Время на прочтение: 8 минут(ы)
Владислав Ходасевич. Пушкин и поэты его времени
Том второй. (Статьи, рецензии, заметки 1925—1934 гг.)
Под редакцией Роберта Хьюза
Berkeley Slavic Specialties

СОВЕТСКАЯ КЛЮКВА

Император Александр Второй посадил поэта Александра Пушкина в тюрьму за революционные стихи. Пушкин бежал из тюрьмы и скрывался в цыганском таборе, кочующем по Кавказу. Там полюбил он Митидинку, дочь Гирея, начальника табора. Однако некий ревнивый цыган, соперник Пушкина, выдал его царским гусарам. Митидинка после этого бежала из табора и поступила прислугой в дом г-жи Гончаровой, в Петербурге. До своего тюремного заключения Пушкин был обручен с Натальей, старшей дочерью г-жи Гончаровой. Во время его отсутствия она полюбила барона Дантеса. Мария, сестра Натальи, думает, что барон любит ее. Пушкин возвращается, прощенный царем, и женится на Натальи, а барон на Марии. Митидинка, рыдая, признается в любви к Пушкину. Жизнь с экстравагантной супругой Пушкину в тягость. Он теряет свой революционный пыл и становится литературным поденщиком. Друзья от него отворачиваются, враги ликуют. Тяжесть его положения усугубляется тем, что он знает об интриге своей супруги с бароном Дантесом. Царь жалует раскаявшемуся Пушкину дворянство и делает его поэтом-лауреатом своей империи. Озлобленный утратой славы своей как певца свободы, почти обезумевший от поведения супруги и от присутствия Митидинки, Пушкин в присутствии жены и бофрера читает стихи, в которых почти неприкрыто рассказывается о том, как он обманут. Барон вызывает его на дуэль и убивает.

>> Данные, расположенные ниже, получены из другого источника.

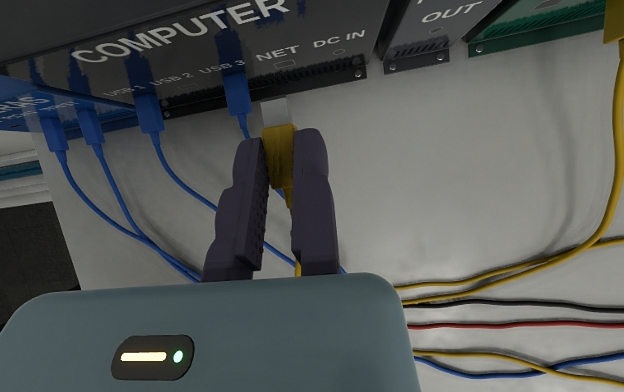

Весь этот бред — не что иное, как пересказ пьесы итальянского драматурга Валентино Каррера. В переводе с итальянского на разговорно-еврейский она была поставлена нью-йоркским еврейским театром и прошла с заслуженным успехом, как о том свидетельствует Нью-Йорк Таймс (27 января 1928 г.). Рецензент, у которого мы заимствуем пересказ пьесы, с удовольствием отмечает особые достоинства последнего акта, почти целиком ‘музыкального’, происходящего вновь в цыганском таборе, с Пушкиным в роли запевалы.

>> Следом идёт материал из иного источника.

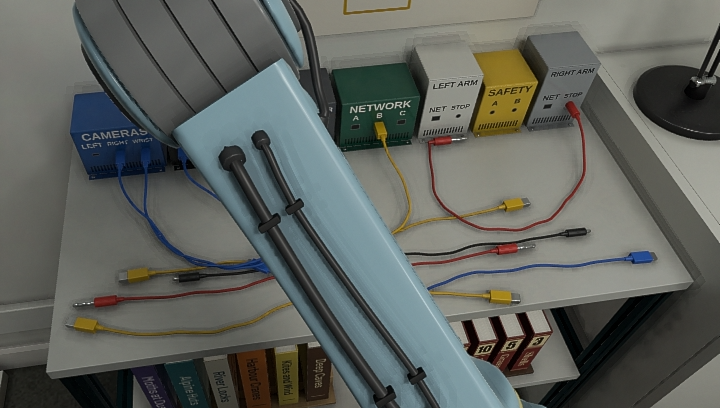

Все это, разумеется, чепуха и очередная ‘клюква’. О ней не стоило бы писать. Но история о Пушкине, сочиненная итальянским автором, представленная еврейским театром и пересказанная американским рецензентом, припомнилась мне при чтении романа Пушкин и Дантес, недавно вышедшего в СССР. Автор романа — Василий Каменский, незадачливый авиатор и столь же незадачливый писатель, лет пятнадцать тому назад примкнувший к футуристам, сочинявший пошлейшие романы, пьесы и стихи, в которых дерзкая ‘заумь’ сочеталась с лакейской слащавостью, достойной самого Видоплясова. В Пушкине и Дантесе уже нет ‘зауми’, но прочие стилистические красоты Каменского сохранились. Вот несколько образчиков:
‘У Пушкина, как бриллиант, выкатилась слеза из левого глаза, освещенного лампой’.
‘Пушкин… бросился бегом в сторону ближайшего расстояния от полей, со страхом поглядывая вперед и науськивая собак, взбудораженных бегством хозяина, поднявших страшный лай на радость беглецу’.
‘Насыщенным, зажженным уходил Гоголь от огнедышащего поэта, перед высотой которого он гордо преклонялся, с несказанным сердцем принимая животворящее влияние’.
Что касается таких ‘изысков’, как ‘осуществление беременной мысли’, ‘раскаленно расцеловались’, ‘пышное ощущение жизни’, ‘непосредственный вихрь счастья встречи’ и т. п.— то всего этого буквально не перечислишь: пришлось бы выписывать целыми страницами.
Но оставим убогую и безграмотную стилистику Василия Каменского. Посмотрим, какую советскую клюкву он развел. Она в своем роде не менее развесиста, чем итальянско-еврейско-американская.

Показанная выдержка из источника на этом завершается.